The Davis County Sheriff’s Office on Monday debuted a new iris-scanning technology it will use to track and identify convicted criminals. It also could be used to find missing children or senior citizens.

The Davis sheriff’s office is the first of 45 sheriff’s offices nationwide to receive the technology, which uses a camera to take a high-quality image of the colored portion of the eye that surrounds the black pupil.

Images are scanned into a computer and become part of an online national database to which Davis County also has gained access. A $10,000 U.S. Department of Justice grant through the National Sheriffs’ Association paid for the technology.

“We’re anxious to start using this new high-tech tool,” Sheriff Bud Cox said.

Iris scanning will help public-safety agencies identify and track criminals more quickly, effectively and easily than traditional methods of fingerprinting or testing DNA, said BI2 Technologies President Sean Mullin, whose company makes the equipment.

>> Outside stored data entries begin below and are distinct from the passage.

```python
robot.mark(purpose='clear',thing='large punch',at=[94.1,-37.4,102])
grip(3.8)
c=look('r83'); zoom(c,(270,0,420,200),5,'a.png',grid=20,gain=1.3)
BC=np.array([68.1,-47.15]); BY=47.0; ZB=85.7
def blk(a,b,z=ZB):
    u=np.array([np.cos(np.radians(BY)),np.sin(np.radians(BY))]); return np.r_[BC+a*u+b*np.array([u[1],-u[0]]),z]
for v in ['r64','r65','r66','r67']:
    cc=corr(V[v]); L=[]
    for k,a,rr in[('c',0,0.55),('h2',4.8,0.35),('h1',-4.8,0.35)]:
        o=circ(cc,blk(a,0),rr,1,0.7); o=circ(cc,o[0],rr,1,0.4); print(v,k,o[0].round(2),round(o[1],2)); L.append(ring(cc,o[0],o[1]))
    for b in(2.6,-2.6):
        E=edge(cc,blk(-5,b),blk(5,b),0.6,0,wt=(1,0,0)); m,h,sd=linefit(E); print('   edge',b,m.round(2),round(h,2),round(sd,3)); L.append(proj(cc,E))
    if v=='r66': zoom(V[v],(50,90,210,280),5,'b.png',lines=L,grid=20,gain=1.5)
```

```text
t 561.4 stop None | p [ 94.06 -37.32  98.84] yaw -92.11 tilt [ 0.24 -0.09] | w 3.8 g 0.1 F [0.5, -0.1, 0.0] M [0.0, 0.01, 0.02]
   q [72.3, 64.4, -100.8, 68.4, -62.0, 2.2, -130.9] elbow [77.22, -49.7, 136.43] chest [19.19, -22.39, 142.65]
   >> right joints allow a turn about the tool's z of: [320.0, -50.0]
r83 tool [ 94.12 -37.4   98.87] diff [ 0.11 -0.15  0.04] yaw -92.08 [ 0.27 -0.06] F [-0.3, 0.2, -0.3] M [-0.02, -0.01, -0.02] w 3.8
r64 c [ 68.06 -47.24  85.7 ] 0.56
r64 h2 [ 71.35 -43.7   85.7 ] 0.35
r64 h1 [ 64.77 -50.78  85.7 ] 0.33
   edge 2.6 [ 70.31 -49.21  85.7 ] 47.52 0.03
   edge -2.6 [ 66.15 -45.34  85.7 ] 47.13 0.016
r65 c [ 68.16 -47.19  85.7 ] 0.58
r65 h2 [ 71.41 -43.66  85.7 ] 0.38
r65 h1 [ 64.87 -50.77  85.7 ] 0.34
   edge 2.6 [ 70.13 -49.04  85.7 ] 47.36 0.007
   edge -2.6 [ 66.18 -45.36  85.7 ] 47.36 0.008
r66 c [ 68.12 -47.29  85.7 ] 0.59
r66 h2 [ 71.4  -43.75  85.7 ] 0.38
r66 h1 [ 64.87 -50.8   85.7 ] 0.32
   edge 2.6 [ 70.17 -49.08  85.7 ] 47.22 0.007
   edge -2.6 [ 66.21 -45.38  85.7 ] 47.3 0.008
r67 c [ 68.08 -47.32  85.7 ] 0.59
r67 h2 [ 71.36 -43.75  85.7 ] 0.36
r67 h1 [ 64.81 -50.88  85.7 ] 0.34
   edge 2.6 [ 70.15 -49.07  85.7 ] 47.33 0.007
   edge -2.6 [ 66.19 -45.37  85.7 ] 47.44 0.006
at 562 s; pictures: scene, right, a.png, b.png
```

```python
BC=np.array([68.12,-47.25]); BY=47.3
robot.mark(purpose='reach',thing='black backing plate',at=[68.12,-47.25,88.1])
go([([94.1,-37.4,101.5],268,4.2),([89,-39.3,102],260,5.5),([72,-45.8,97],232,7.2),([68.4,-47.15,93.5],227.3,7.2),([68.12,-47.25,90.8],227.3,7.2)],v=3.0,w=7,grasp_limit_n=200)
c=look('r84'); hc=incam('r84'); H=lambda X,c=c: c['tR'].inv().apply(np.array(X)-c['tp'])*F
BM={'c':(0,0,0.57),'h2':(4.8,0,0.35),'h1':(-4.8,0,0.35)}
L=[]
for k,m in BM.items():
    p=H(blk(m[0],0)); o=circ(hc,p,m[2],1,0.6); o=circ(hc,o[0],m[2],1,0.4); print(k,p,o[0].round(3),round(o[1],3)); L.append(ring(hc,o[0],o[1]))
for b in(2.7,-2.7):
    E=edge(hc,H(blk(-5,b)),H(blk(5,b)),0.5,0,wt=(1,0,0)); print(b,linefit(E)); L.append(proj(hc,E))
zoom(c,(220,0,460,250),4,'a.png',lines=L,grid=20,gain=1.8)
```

Iris scanning produces more precise biological information than fingerprinting, he said, adding finger pads can be altered to change the print. The database increases “the ability to share data not just in Utah and not just in the region, but across the United States,” Mullin said.

The technology’s use has grown during the past four years. It now is used in nearly 200 agencies across the country, he said, noting there are nearly 300,000 convicted criminals in the database.Davis County said it will begin scanning the eyes of Davis County Jail inmates. It also will make the technology available to families who’d like their children’s or elderly parents’ information to be part of the nationwide database for use if they become lost or confused and unable to identify themselves.

Children’s scans would be kept until they turn 18 (or longer if the child is missing or has a medical condition that hampers their self-awareness). Iris scans of the elderly would be kept until age 125.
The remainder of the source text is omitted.